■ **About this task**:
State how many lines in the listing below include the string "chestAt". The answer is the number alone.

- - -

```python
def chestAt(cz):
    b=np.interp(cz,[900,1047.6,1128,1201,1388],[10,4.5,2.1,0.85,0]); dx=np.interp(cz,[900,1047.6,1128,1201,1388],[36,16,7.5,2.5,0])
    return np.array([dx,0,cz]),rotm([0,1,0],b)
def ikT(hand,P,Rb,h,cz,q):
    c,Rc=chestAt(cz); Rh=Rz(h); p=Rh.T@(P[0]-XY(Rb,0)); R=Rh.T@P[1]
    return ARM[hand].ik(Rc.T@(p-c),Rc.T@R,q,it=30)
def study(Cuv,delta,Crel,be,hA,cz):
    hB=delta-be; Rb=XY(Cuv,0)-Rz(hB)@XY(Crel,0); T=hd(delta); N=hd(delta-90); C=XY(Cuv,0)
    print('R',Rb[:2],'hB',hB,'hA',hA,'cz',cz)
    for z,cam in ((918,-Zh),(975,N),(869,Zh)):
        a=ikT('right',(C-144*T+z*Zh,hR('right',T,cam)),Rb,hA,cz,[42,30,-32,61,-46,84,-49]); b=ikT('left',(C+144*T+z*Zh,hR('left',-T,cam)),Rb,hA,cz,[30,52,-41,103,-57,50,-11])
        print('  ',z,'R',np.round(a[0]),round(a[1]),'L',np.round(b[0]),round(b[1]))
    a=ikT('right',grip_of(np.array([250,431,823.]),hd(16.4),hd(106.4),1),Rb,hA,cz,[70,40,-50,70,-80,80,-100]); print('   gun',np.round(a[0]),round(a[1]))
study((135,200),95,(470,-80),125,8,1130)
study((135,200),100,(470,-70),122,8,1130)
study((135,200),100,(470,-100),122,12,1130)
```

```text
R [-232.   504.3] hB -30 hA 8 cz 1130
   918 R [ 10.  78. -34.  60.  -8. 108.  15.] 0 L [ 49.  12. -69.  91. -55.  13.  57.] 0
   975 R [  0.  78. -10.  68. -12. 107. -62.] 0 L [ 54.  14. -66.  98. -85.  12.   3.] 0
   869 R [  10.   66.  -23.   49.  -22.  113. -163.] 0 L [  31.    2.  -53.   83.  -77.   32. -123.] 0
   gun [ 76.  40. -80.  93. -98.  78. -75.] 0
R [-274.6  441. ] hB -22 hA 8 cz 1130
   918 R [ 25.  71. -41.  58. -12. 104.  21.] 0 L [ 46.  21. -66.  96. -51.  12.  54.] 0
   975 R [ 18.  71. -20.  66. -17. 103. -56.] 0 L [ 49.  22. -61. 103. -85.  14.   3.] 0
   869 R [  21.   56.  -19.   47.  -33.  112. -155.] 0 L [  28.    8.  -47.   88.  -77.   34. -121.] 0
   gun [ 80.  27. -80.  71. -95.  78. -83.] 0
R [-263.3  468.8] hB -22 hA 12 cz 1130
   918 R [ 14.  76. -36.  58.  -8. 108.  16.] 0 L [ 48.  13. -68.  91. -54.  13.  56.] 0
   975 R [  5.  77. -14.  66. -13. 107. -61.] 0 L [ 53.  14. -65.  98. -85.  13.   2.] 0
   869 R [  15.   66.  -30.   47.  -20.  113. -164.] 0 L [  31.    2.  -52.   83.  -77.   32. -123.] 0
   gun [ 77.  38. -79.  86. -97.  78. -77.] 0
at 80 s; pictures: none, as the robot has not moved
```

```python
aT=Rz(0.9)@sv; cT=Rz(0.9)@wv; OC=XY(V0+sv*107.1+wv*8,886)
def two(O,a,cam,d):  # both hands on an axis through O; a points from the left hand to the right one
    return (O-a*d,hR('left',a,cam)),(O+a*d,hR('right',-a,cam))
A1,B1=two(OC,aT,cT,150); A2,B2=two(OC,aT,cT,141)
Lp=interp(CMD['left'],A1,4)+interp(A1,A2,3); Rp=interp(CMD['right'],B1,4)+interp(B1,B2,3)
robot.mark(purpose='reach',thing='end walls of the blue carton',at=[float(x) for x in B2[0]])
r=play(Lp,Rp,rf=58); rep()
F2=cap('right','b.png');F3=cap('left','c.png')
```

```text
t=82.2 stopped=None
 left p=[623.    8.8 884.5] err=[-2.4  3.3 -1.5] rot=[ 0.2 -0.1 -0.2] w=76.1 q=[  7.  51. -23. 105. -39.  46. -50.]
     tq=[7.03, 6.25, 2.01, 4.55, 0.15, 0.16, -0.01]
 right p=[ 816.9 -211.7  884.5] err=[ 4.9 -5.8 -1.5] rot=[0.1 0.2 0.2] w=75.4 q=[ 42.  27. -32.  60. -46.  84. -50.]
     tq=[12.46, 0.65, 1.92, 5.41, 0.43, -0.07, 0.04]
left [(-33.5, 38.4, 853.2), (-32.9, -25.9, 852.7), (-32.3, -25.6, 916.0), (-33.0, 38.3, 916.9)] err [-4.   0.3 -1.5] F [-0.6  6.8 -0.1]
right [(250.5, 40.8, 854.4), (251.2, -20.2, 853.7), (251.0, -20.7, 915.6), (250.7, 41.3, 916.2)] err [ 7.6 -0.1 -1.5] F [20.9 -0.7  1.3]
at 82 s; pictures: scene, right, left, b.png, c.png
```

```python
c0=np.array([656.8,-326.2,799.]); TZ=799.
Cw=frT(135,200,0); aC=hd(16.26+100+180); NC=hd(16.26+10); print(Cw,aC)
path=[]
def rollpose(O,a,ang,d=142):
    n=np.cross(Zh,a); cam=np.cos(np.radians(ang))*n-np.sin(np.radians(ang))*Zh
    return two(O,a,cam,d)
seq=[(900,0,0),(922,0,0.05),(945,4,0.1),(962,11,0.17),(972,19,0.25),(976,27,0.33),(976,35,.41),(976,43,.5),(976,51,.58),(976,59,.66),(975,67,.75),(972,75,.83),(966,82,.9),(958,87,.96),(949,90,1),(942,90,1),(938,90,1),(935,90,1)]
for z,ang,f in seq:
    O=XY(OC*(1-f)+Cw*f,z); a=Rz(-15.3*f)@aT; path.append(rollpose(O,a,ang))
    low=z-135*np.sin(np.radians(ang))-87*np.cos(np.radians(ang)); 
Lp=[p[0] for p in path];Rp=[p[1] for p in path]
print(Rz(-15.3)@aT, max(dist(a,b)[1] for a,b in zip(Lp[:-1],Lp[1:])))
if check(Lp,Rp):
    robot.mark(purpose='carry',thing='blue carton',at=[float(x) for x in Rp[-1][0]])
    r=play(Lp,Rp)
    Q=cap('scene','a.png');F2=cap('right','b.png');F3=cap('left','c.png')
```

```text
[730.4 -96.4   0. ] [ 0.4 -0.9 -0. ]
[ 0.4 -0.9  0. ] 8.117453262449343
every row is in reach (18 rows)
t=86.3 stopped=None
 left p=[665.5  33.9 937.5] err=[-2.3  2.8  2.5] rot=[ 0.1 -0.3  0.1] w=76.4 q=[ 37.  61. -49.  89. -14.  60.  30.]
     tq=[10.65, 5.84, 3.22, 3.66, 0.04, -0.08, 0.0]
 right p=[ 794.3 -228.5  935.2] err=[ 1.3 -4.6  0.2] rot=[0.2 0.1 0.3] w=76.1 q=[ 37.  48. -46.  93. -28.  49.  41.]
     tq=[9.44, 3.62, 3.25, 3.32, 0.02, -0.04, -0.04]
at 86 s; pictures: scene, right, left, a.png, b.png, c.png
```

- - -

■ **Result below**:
2